Perhaps sensing that the writing was on the wall, Todd Vandenbark announced in mid-June that he would resign as library director, effective the following month. He was, he told his supporters, simply fed up with all the vitriol directed at him. He would be moving on to another job in another city, but, not wanting the harassment to follow him from Dayton, he refused to disclose where he would be moving or what the job entailed.
“Despite the encouragement and support of so many of the good townspeople here, it’s become too uncomfortable to continue working here,” he told me on a telephone call the next morning. He was hoping to make new friends and put down new roots, but he had no plans to ever visit Dayton again. “I worked hard to defend the First Amendment,” he said, “and now it’s someone else’s turn.”

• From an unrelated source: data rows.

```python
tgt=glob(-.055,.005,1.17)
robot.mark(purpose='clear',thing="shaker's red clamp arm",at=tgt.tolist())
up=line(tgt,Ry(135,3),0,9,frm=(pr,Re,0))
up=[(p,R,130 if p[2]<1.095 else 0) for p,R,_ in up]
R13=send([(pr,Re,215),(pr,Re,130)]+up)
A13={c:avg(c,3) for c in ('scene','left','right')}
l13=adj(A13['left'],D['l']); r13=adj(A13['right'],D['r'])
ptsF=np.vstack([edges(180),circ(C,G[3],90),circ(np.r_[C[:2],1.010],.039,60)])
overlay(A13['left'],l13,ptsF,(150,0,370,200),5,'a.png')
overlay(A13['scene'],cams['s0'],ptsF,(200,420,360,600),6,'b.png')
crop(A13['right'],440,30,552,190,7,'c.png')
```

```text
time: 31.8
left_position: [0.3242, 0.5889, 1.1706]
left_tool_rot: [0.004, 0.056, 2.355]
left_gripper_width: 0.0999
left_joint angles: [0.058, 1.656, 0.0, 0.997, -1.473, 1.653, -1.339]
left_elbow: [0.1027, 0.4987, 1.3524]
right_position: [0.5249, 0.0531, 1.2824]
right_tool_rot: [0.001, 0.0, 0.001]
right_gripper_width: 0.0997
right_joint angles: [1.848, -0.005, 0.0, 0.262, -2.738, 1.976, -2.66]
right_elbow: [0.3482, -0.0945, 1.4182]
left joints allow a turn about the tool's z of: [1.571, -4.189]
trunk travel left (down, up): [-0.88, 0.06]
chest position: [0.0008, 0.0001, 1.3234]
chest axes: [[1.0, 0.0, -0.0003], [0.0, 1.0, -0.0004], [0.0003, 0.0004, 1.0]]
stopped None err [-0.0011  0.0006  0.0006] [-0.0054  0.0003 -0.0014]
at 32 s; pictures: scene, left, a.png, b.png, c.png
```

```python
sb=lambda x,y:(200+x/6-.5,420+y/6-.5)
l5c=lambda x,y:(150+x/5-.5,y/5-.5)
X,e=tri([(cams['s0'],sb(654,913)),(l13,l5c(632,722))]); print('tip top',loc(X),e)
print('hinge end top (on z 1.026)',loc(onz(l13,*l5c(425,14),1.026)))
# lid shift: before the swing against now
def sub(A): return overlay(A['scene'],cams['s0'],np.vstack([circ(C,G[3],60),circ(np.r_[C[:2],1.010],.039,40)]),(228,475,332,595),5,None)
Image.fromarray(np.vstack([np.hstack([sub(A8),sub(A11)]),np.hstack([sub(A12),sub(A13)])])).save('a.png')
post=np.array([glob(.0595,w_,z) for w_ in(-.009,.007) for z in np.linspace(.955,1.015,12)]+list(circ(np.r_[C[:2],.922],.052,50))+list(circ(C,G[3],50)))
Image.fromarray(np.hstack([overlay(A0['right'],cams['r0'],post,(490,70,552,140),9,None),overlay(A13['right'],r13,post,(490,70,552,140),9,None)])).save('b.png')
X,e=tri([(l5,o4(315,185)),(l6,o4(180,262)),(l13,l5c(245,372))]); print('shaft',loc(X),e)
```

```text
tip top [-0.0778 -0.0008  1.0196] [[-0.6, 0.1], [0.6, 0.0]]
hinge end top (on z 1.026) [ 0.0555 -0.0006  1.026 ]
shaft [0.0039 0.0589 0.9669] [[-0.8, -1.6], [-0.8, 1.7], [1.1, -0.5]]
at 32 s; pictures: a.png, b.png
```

Elise Severe, of Neighbors United for Progress, was devastated by the news. “He doesn’t even feel comfortable telling where he’s going,” she said. “I cannot believe how mean and hateful people are to each other. To react and target a single person, it’s beyond…” She stopped, momentarily at a loss for words. Then she continued: “They openly posted ‘pedophile,’ ‘groomer,’ ‘porn-pusher.’ They accomplished what they wanted. They ran a man out of town.”
Jessica Ruffcorn reacted more succinctly. On a Facebook page called “Dayton Speak Freely,” she posted a GIF showing people waving happily. “Bye, Bye, Bye,” it read.
A month later, the new interim library director made the decision to move all young adult nonfiction books to the adult section, with the result that some of the books Ruffcorn’s group had targeted were removed out of the children’s section. It was, Ruffcorn announced in a public comment at a library board meeting in mid-July, “an amazing, positive step forward.” Nevertheless, she added, if the signatures to put a dissolution measure on the ballot ended up being validated, the vote would still go forward come November. To assuage her distrust, she said, the library would have to promise not to move the books back after November or buy more books on the same controversial themes. She also wanted the library to break away from the American Library Association and demanded that Jay Ball resign from the board. On July 21, Ruffcorn submitted her new petition to the county auditor’s office, and a few days later, it was certified as sufficient.
Even if the library isn’t ultimately dissolved, Ruffcorn’s group has already flexed its muscle. They have shown that if the new director gives them an inch, they will take a mile. As a result, whoever succeeds Vandenbark in the long run will almost certainly think twice before stirring that hornet’s nest again.
Correction: A previous version of this article incorrectly stated that the Dayton Memorial Library moved all books targeted by Ruffcorn’s group out of the children’s section. The library refiled all young adult nonfiction books into the adult nonfiction section.